Given above I think most of "refactoring" is already done in manifold branch (which is now taken up in develop too). There are no change as to sim_* functions. What's new are:

  1. dismat_* functions return Manifold object, which is a dissimilarity matrix with some information (used measure, label names, cluster info) and methods.
  2. Various clustering (KMeans, Afinity propagation, Spectral clustering) as well as manifold learning (MDS, Isomap) can be executed by calling methods of Manifold object. Manifold learning also plots the result.

I only tested it with LdaGibbsviewer but believe this is non-specific to LDA. That is, as long as a model outputs a dissimilarity matrix this should work. In fact, clustering and manifold learning are all about distance matrices and don't care where they come from. So putting them outside a particular model makes sense to me.

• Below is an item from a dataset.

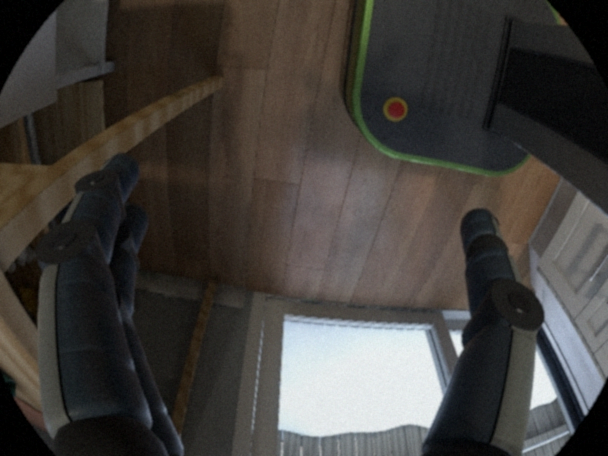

rrose1 commented 11 years ago

I agree. The Manifold class achieves the goal of modular code. The essential piece of data that it wraps is a distance matrix, which we want to view as coordinate-free data determining a manifold, and associates various methods to that data.

The one rough spot I can see at the moment is that a user might want to adjust the label formatting while working with Manifold. A solution is to keep it the job of the viewer class to produce labels as now. But it should be able to do so without having to recompute the distance matrix. If a user wants to change the format of labels she could (a) go back to viewer and ask for new labels (via a different label function) (b) plug those into the Manifold object. So there's some refactoring of viewer to do there. Indeed, for convenience, we might add an update_labels-type method to the viewer class that takes a Manifold object and a label function and returns an updated Manifold object.

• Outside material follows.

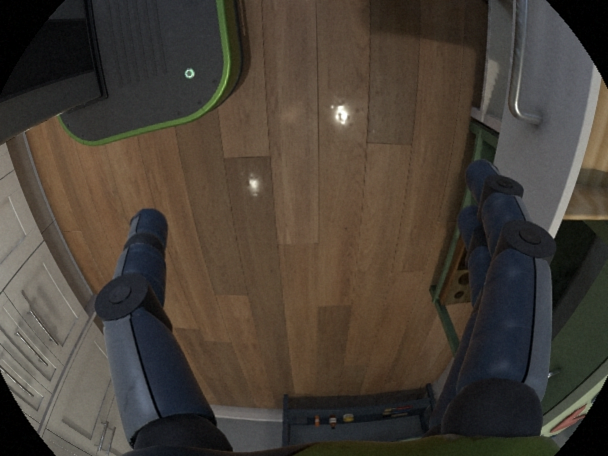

One point about the implementation. In the current version, Manifold both inherits from IndexedSymmArray and has dismat as an attribute. It shouldn't do both of these things. An IndexedSymmArray is already an ndarray. If we go that route, we would think about a Manifold as being a type of matrix (numpy array) with some additional methods and attributes. That might be pretty slick. The other route is for Manifold to inherit from object and to basically be a featureless container for data and methods (cf. any viewer class). This seems to be how it works at present. Subclassing ndarray is fairly involved in general. For now, I would suggest taking the second route.

junotk commented 11 years ago

I made Manifold a subclass of object in manifold as well as develop branches. I can anticipate a lot of a difficulty with the first route in handling with slicing or casting, so let's put that aside for now.